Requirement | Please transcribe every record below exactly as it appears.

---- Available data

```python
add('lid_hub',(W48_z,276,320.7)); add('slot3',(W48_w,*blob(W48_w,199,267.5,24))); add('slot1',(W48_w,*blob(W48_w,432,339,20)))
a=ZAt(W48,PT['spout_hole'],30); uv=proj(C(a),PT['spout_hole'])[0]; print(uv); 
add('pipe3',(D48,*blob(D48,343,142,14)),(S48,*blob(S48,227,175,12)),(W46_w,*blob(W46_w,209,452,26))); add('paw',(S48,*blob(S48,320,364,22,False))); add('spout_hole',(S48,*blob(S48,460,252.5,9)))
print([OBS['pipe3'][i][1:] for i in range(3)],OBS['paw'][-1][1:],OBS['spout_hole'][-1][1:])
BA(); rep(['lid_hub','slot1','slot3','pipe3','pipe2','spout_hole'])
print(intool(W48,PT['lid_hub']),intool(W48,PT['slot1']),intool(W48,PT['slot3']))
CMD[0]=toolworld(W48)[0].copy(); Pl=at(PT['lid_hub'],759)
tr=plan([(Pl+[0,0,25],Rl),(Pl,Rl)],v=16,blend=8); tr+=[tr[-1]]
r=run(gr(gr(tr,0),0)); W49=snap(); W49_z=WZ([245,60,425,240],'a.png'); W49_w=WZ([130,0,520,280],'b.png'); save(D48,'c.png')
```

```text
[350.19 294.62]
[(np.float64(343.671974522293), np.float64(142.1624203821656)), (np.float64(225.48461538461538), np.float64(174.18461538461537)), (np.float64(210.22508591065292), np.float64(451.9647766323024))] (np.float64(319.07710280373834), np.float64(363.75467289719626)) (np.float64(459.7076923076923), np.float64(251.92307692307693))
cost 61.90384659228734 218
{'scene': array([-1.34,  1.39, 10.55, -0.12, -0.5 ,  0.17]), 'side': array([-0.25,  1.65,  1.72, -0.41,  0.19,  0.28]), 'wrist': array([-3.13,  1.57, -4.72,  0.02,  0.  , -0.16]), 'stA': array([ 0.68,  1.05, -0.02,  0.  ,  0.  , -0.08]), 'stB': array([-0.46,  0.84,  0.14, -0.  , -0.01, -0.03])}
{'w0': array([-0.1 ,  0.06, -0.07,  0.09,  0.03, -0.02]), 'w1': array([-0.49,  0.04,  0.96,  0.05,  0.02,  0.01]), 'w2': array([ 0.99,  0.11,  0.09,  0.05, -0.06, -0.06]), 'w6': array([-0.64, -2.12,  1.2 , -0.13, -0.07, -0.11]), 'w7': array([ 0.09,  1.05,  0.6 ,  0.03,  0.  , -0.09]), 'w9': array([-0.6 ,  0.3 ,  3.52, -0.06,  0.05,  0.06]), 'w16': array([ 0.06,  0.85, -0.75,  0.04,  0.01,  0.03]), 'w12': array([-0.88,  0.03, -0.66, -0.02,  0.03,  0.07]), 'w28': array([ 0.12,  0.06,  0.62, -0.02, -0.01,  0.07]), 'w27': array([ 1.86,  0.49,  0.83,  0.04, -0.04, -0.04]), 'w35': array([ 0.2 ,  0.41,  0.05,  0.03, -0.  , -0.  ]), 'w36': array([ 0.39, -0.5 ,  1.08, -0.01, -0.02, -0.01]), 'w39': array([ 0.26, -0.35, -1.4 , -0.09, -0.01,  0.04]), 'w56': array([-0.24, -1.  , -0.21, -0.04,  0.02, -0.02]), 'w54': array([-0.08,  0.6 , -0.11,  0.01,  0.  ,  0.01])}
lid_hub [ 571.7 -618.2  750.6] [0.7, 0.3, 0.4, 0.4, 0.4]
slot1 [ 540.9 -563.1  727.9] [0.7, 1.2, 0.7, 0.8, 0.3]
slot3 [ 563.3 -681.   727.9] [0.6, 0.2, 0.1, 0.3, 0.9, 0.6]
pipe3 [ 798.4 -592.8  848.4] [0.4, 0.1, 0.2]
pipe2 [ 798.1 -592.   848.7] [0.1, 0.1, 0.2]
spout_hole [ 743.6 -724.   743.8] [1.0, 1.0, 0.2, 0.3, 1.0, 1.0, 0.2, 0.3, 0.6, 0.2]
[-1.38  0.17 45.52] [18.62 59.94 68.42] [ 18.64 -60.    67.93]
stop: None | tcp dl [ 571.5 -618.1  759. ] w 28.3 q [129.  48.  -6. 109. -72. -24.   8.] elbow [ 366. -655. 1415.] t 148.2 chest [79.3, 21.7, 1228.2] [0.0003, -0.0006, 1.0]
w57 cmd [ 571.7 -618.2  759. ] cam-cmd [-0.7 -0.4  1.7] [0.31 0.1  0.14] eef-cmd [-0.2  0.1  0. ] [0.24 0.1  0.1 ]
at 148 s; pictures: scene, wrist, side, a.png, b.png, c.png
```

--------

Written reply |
```python
add('lid_hub',(W48_z,276,320.7)); add('slot3',(W48_w,*blob(W48_w,199,267.5,24))); add('slot1',(W48_w,*blob(W48_w,432,339,20)))
a=ZAt(W48,PT['spout_hole'],30); uv=proj(C(a),PT['spout_hole'])[0]; print(uv); 
add('pipe3',(D48,*blob(D48,343,142,14)),(S48,*blob(S48,227,175,12)),(W46_w,*blob(W46_w,209,452,26))); add('paw',(S48,*blob(S48,320,364,22,False))); add('spout_hole',(S48,*blob(S48,460,252.5,9)))
print([OBS['pipe3'][i][1:] for i in range(3)],OBS['paw'][-1][1:],OBS['spout_hole'][-1][1:])
BA(); rep(['lid_hub','slot1','slot3','pipe3','pipe2','spout_hole'])
print(intool(W48,PT['lid_hub']),intool(W48,PT['slot1']),intool(W48,PT['slot3']))
CMD[0]=toolworld(W48)[0].copy(); Pl=at(PT['lid_hub'],759)
tr=plan([(Pl+[0,0,25],Rl),(Pl,Rl)],v=16,blend=8); tr+=[tr[-1]]
r=run(gr(gr(tr,0),0)); W49=snap(); W49_z=WZ([245,60,425,240],'a.png'); W49_w=WZ([130,0,520,280],'b.png'); save(D48,'c.png')
```

```text
[350.19 294.62]
[(np.float64(343.671974522293), np.float64(142.1624203821656)), (np.float64(225.48461538461538), np.float64(174.18461538461537)), (np.float64(210.22508591065292), np.float64(451.9647766323024))] (np.float64(319.07710280373834), np.float64(363.75467289719626)) (np.float64(459.7076923076923), np.float64(251.92307692307693))
cost 61.90384659228734 218
{'scene': array([-1.34,  1.39, 10.55, -0.12, -0.5 ,  0.17]), 'side': array([-0.25,  1.65,  1.72, -0.41,  0.19,  0.28]), 'wrist': array([-3.13,  1.57, -4.72,  0.02,  0.  , -0.16]), 'stA': array([ 0.68,  1.05, -0.02,  0.  ,  0.  , -0.08]), 'stB': array([-0.46,  0.84,  0.14, -0.  , -0.01, -0.03])}
{'w0': array([-0.1 ,  0.06, -0.07,  0.09,  0.03, -0.02]), 'w1': array([-0.49,  0.04,  0.96,  0.05,  0.02,  0.01]), 'w2': array([ 0.99,  0.11,  0.09,  0.05, -0.06, -0.06]), 'w6': array([-0.64, -2.12,  1.2 , -0.13, -0.07, -0.11]), 'w7': array([ 0.09,  1.05,  0.6 ,  0.03,  0.  , -0.09]), 'w9': array([-0.6 ,  0.3 ,  3.52, -0.06,  0.05,  0.06]), 'w16': array([ 0.06,  0.85, -0.75,  0.04,  0.01,  0.03]), 'w12': array([-0.88,  0.03, -0.66, -0.02,  0.03,  0.07]), 'w28': array([ 0.12,  0.06,  0.62, -0.02, -0.01,  0.07]), 'w27': array([ 1.86,  0.49,  0.83,  0.04, -0.04, -0.04]), 'w35': array([ 0.2 ,  0.41,  0.05,  0.03, -0.  , -0.  ]), 'w36': array([ 0.39, -0.5 ,  1.08, -0.01, -0.02, -0.01]), 'w39': array([ 0.26, -0.35, -1.4 , -0.09, -0.01,  0.04]), 'w56': array([-0.24, -1.  , -0.21, -0.04,  0.02, -0.02]), 'w54': array([-0.08,  0.6 , -0.11,  0.01,  0.  ,  0.01])}
lid_hub [ 571.7 -618.2  750.6] [0.7, 0.3, 0.4, 0.4, 0.4]
slot1 [ 540.9 -563.1  727.9] [0.7, 1.2, 0.7, 0.8, 0.3]
slot3 [ 563.3 -681.   727.9] [0.6, 0.2, 0.1, 0.3, 0.9, 0.6]
pipe3 [ 798.4 -592.8  848.4] [0.4, 0.1, 0.2]
pipe2 [ 798.1 -592.   848.7] [0.1, 0.1, 0.2]
spout_hole [ 743.6 -724.   743.8] [1.0, 1.0, 0.2, 0.3, 1.0, 1.0, 0.2, 0.3, 0.6, 0.2]
[-1.38  0.17 45.52] [18.62 59.94 68.42] [ 18.64 -60.    67.93]
stop: None | tcp dl [ 571.5 -618.1  759. ] w 28.3 q [129.  48.  -6. 109. -72. -24.   8.] elbow [ 366. -655. 1415.] t 148.2 chest [79.3, 21.7, 1228.2] [0.0003, -0.0006, 1.0]
w57 cmd [ 571.7 -618.2  759. ] cam-cmd [-0.7 -0.4  1.7] [0.31 0.1  0.14] eef-cmd [-0.2  0.1  0. ] [0.24 0.1  0.1 ]
at 148 s; pictures: scene, wrist, side, a.png, b.png, c.png
```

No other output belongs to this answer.